Beer Mapper: An experimental app to find the right beer for you

Kevin Jamieson, an electrical and computer engineering graduate student at the University of Wisconsin-Madison, put his work in active ranking into practice. The experimental app is called Beer Mapper.

The application presents a pair of beers, one pair at a time, from a list of beers that you have indicated you know or have access to and then asks you to select which one you prefer. After you have provided a number of answers, the application shows you a heat map of your preferences over the “beer space.”

Around 10,000 beers with at least 50 reviews on RateBeer were used as the foundation of the recommendation system. The reviews were reduced to just the individual words and counts, which gives sort of a profile for each beer (or a “weighted bag of words”). You rate beers, and the system tries to find profiles that are mathematically most similar.

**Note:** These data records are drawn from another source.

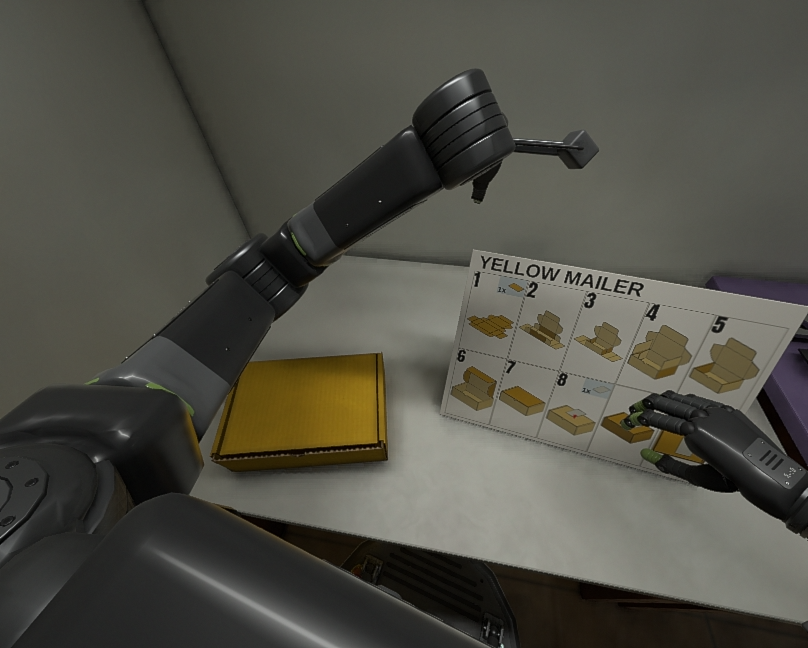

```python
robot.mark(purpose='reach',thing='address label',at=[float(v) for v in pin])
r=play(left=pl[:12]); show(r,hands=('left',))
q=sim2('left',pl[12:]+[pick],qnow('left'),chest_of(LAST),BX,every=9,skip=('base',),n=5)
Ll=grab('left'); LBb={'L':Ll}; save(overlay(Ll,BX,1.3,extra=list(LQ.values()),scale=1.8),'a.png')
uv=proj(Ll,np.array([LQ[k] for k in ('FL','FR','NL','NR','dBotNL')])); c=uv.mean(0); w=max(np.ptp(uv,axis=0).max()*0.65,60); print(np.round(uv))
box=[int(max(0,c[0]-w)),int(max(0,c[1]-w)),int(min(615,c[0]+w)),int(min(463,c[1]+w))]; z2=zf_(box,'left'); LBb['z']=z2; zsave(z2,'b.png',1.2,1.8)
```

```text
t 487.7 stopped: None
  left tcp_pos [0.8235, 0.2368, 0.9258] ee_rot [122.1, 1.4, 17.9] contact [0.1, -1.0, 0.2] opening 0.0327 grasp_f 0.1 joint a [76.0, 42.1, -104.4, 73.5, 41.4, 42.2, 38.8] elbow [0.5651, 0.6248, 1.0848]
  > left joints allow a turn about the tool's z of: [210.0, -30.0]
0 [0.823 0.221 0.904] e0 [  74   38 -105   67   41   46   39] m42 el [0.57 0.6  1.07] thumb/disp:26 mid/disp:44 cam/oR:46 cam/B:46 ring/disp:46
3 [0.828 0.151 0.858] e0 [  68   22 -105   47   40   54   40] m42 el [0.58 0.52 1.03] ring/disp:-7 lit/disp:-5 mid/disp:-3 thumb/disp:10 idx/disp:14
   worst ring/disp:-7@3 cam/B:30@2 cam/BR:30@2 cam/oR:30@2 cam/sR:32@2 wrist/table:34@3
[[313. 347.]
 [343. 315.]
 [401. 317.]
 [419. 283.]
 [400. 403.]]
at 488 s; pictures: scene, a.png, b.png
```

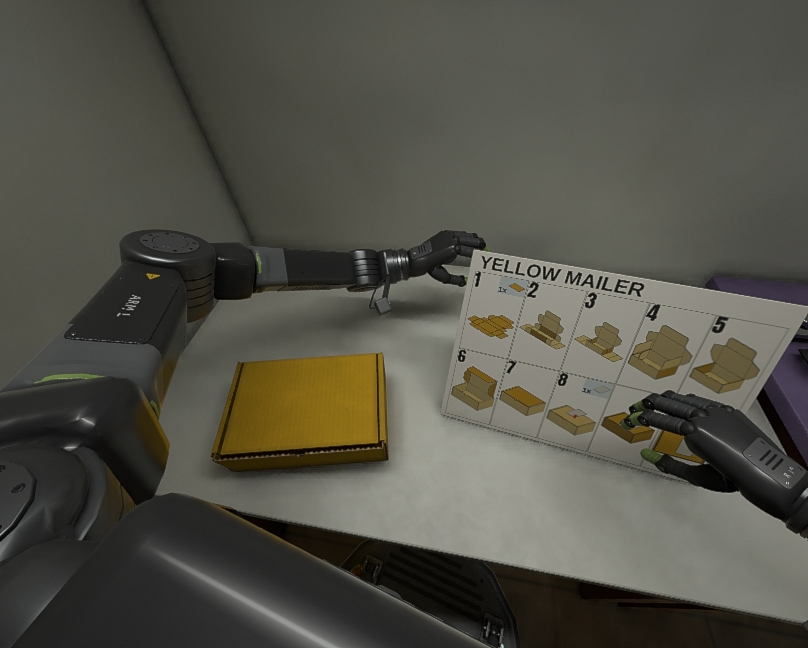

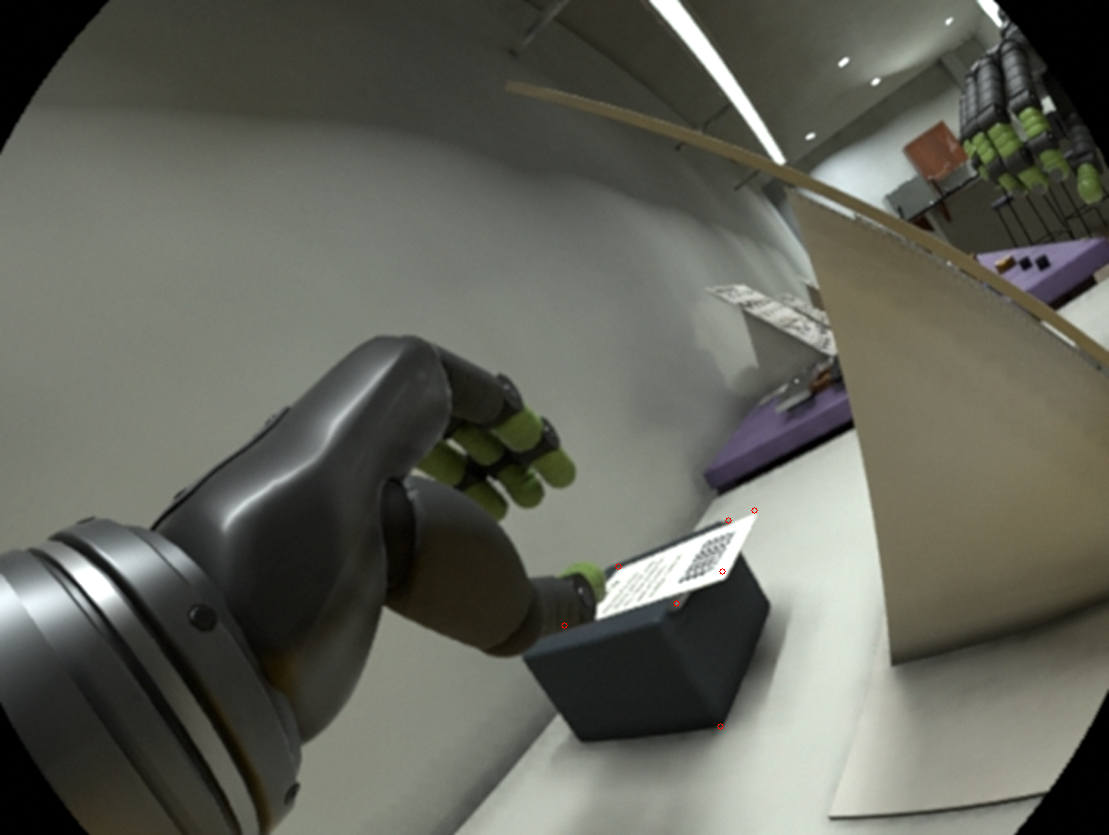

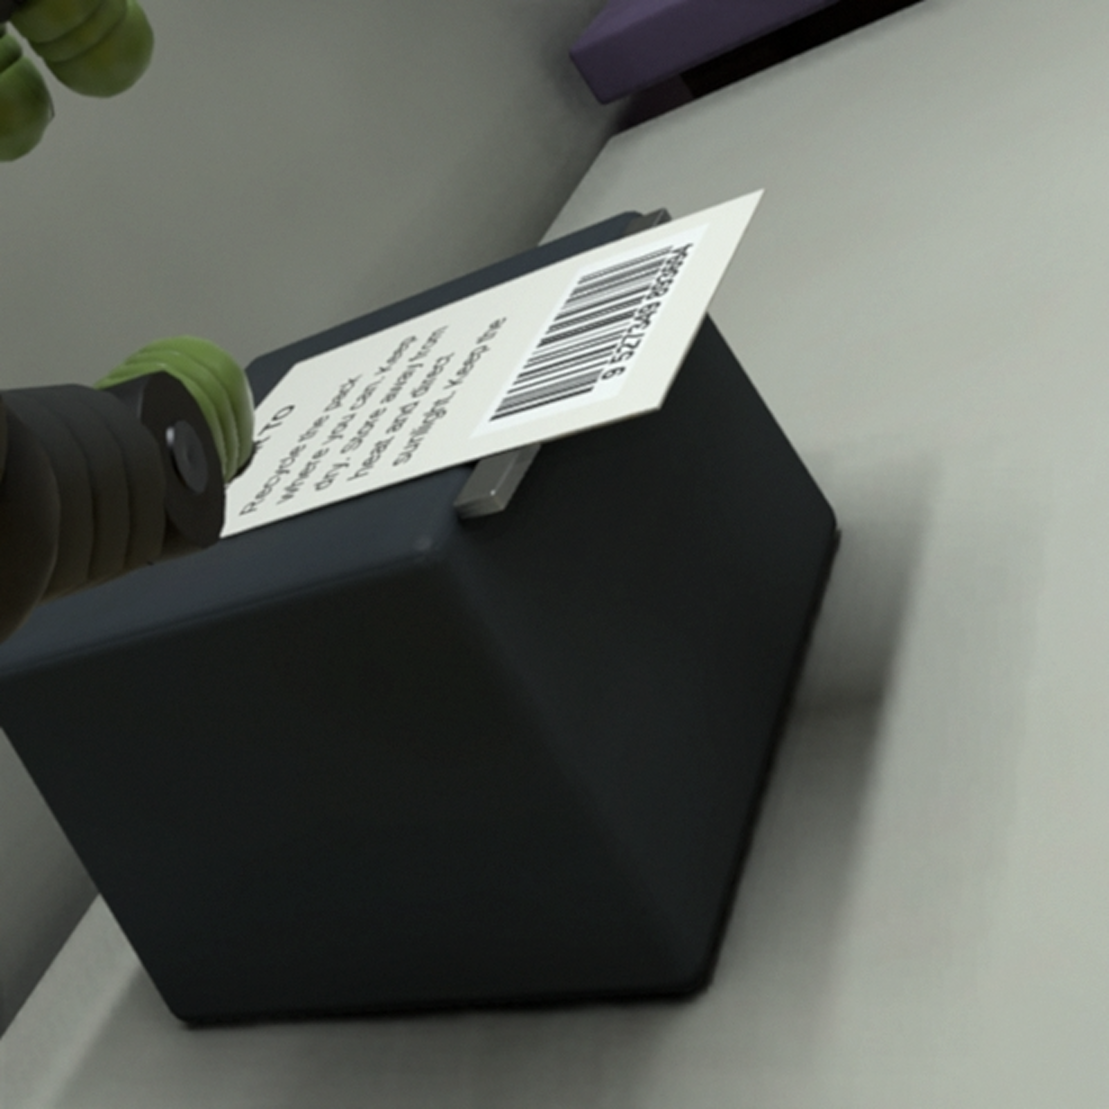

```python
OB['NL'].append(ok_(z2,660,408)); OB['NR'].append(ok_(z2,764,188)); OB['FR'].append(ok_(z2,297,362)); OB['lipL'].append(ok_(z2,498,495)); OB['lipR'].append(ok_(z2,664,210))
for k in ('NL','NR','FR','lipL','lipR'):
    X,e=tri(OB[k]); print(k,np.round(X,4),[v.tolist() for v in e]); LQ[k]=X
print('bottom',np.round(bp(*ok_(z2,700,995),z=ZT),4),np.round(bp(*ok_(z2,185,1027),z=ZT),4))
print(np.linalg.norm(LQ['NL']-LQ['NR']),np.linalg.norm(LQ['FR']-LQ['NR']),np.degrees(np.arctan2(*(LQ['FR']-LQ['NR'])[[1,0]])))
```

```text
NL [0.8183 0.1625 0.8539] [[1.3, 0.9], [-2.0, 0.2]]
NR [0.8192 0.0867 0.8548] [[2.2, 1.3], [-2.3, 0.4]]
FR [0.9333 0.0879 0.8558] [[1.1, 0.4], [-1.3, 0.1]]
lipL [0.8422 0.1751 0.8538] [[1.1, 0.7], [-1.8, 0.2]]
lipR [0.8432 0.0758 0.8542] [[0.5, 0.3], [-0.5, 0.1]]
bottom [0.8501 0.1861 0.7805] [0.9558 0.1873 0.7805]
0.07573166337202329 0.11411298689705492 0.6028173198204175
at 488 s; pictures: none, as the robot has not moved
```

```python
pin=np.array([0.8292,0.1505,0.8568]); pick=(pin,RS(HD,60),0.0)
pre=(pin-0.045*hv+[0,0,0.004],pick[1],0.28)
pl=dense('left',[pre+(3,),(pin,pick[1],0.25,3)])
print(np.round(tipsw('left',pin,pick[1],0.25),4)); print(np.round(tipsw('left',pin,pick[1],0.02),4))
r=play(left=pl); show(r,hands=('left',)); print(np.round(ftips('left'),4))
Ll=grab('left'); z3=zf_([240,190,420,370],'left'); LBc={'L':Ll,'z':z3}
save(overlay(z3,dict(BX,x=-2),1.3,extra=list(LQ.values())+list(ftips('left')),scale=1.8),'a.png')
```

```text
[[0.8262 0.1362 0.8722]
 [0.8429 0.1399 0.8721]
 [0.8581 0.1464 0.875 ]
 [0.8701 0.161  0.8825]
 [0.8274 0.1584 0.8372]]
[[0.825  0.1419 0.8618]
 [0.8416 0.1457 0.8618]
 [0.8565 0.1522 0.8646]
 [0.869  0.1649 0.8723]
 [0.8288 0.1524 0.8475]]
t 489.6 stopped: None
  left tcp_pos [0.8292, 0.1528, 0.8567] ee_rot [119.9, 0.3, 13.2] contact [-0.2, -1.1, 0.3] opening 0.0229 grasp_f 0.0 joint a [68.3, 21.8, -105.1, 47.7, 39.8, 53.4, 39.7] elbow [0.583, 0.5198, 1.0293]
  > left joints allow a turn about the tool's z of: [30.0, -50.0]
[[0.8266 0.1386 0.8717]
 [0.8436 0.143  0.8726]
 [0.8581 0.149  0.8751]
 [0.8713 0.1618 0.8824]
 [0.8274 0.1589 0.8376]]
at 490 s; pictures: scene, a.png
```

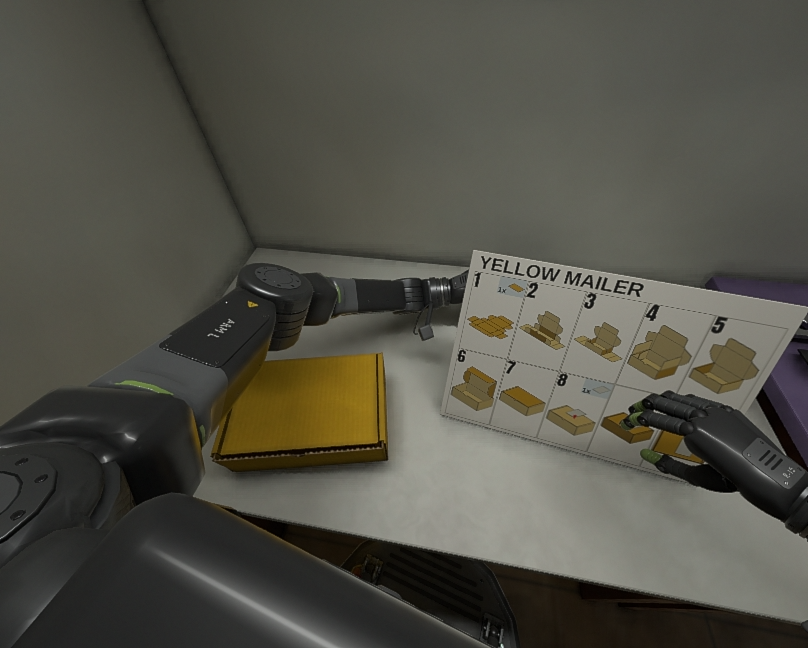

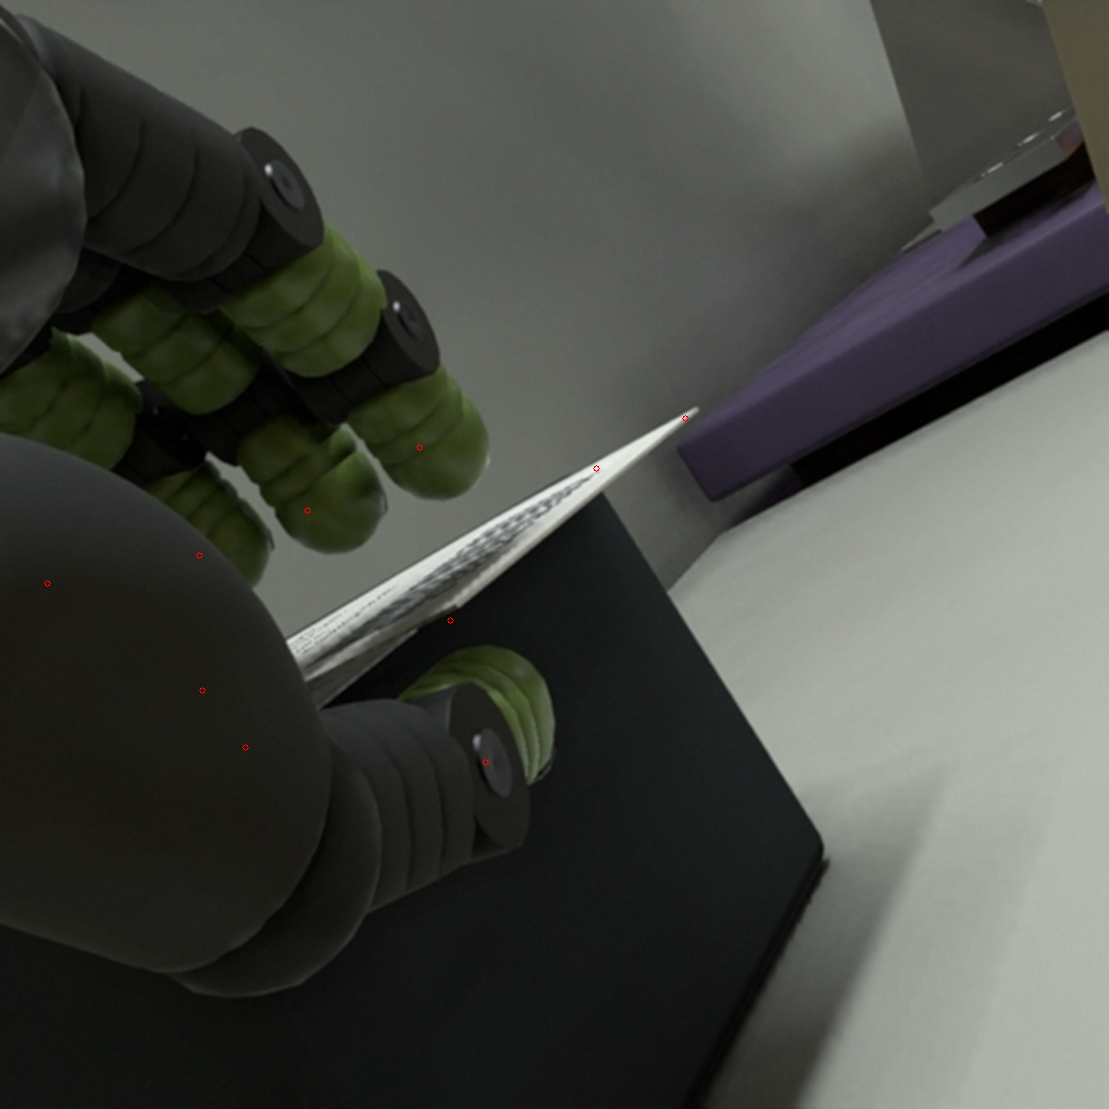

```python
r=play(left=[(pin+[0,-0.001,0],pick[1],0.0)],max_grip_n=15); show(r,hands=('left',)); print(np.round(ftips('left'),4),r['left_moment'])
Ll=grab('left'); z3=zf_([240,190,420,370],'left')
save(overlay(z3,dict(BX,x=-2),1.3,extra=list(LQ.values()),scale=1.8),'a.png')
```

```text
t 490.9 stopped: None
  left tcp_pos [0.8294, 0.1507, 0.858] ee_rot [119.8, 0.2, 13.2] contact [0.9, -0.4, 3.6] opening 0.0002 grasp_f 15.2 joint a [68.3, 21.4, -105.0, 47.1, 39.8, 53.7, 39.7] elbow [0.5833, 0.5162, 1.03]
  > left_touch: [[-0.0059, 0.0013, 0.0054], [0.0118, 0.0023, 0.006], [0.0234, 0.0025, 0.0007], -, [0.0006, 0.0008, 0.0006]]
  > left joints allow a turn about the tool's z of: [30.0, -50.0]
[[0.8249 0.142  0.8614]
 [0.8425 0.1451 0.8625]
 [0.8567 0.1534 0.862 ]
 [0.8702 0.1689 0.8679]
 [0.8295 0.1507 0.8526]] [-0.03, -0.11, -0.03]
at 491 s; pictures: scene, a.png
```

Two caveats. The first is that it looks like the app just gives you a heat map of the styles of beer you might like. A recommended list of actual beers would be way better. Second, the app is a research project that likely won’t be in the app store any time soon, so the first point is moot. Sad face. Maybe Untappd should read Jamieson’s paper. [via Fast Company]

7 Comments

  • This is wonderful. I can think of quite a few individuals who would love to get their hands on an app like this! Maybe if we all agree to buy Kevin a beer, he’ll work toward releasing it?

    • Kevin, please complete this app or someone else will! I would gladly pay for this app, and know several other home brewers and beer drinkers that would, too. You could market it as a useful way to discover new beers, recommend regional craft beers based on location, etc.

  • I’ll buy you a beer, Kevin! Let’s get this app to the people!

  • Can someone explain why the map has holes between Belgian Dark and Stout? It doesn’t make sense that there is a discontinuity in the taste spectrum…

    • Anna, this just means that there is a discontinuity in the words people use to describe stouts and Belgian darks on ratebeer.com. This is probably in part because people tend to analyze different aspects of a beer depending on the style. If this map was built from a blind taste test, it would probably be smoother

    • You’ll also notice that there’s a large discontinuity _within_ the stouts.

  • I have frequently experimented with beer. I bet if this were released, millions would HOP right on it.